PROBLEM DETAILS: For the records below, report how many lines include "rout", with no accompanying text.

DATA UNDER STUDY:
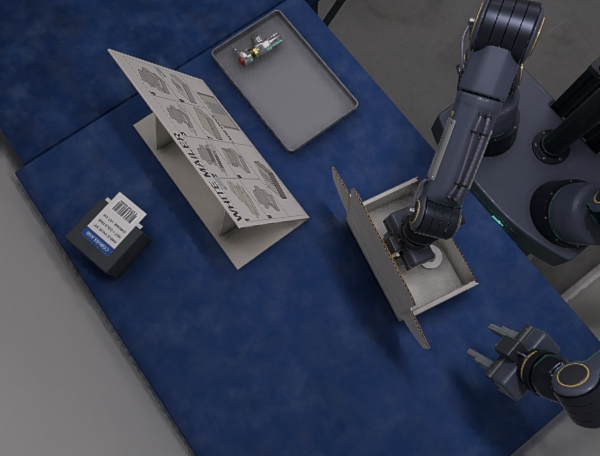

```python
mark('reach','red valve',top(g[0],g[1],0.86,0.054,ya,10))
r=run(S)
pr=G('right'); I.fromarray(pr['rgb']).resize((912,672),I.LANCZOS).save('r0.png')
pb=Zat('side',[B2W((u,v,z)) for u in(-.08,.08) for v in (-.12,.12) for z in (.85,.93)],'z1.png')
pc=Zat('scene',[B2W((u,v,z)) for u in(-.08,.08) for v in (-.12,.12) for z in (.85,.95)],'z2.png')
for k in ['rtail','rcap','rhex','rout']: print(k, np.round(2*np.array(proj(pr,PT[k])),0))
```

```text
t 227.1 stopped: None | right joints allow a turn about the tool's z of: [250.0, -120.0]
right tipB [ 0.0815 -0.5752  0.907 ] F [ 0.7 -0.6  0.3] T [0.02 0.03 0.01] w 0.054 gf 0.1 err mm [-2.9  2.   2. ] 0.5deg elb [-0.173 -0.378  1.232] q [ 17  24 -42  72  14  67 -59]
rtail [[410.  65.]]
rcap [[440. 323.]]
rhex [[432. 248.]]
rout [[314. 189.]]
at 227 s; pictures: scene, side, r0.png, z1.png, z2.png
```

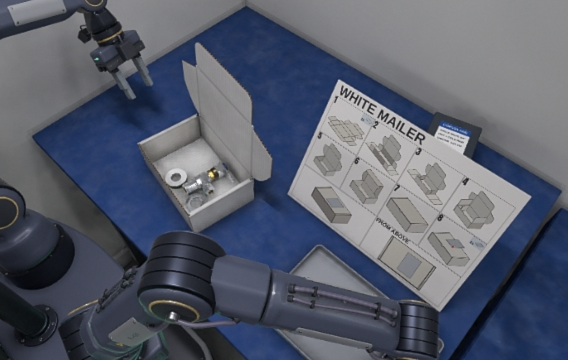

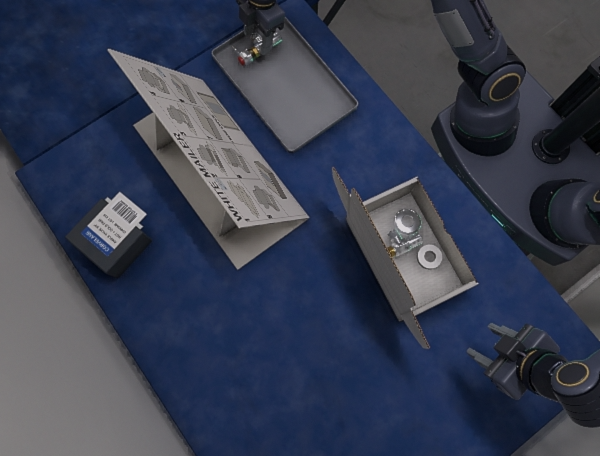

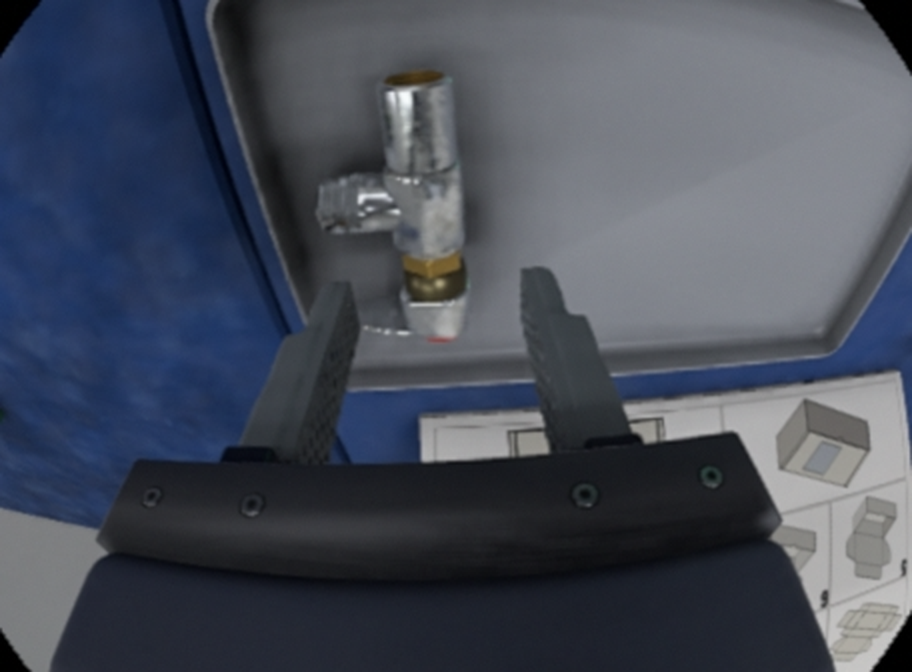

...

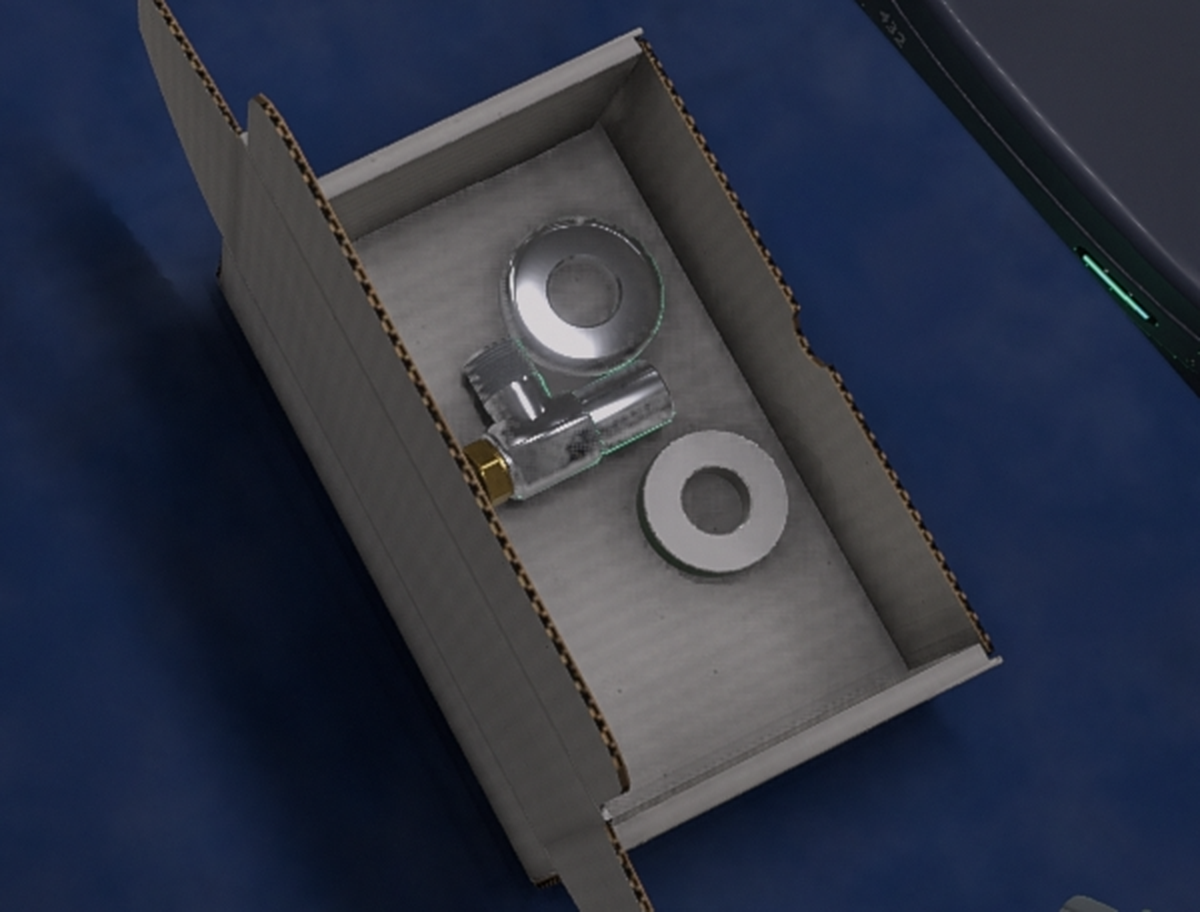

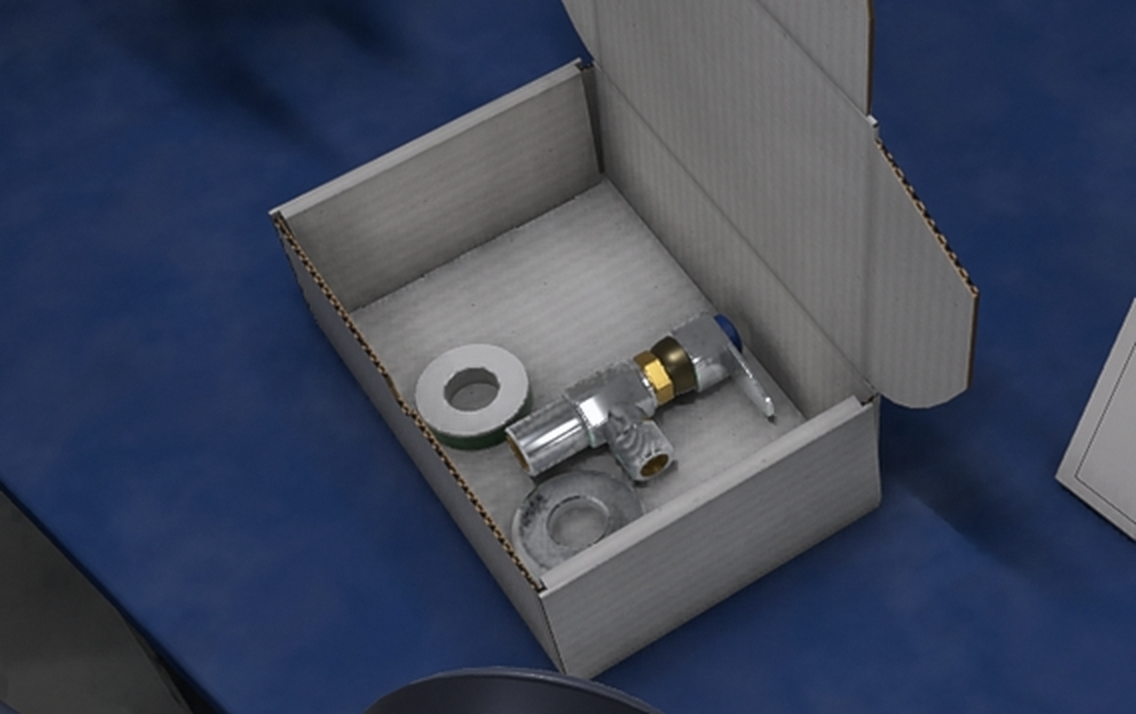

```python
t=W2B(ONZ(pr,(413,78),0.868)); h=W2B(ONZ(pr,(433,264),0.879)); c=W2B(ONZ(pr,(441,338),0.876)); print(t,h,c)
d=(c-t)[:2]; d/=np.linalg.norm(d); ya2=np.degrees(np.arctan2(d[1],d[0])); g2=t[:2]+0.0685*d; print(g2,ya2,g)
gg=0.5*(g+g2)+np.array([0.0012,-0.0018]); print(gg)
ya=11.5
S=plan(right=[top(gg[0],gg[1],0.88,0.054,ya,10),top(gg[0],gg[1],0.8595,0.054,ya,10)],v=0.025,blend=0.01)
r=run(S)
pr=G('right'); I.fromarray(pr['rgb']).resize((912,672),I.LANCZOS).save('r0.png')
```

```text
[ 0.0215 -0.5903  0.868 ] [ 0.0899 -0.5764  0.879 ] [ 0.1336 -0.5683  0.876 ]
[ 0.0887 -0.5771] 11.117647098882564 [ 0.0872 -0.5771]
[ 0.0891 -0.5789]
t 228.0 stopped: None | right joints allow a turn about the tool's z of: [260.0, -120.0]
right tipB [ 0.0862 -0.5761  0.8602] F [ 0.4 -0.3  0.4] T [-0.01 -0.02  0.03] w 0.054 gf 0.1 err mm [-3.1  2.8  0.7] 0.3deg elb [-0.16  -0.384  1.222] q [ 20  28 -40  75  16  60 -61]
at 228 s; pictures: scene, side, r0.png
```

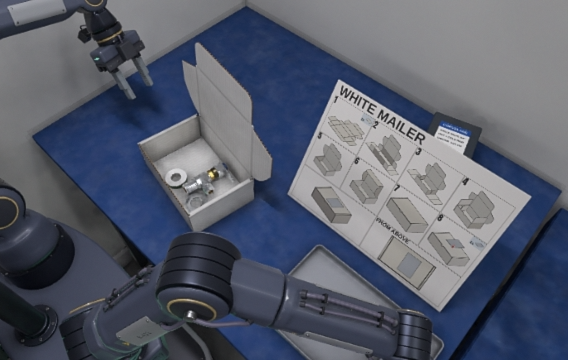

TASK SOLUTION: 2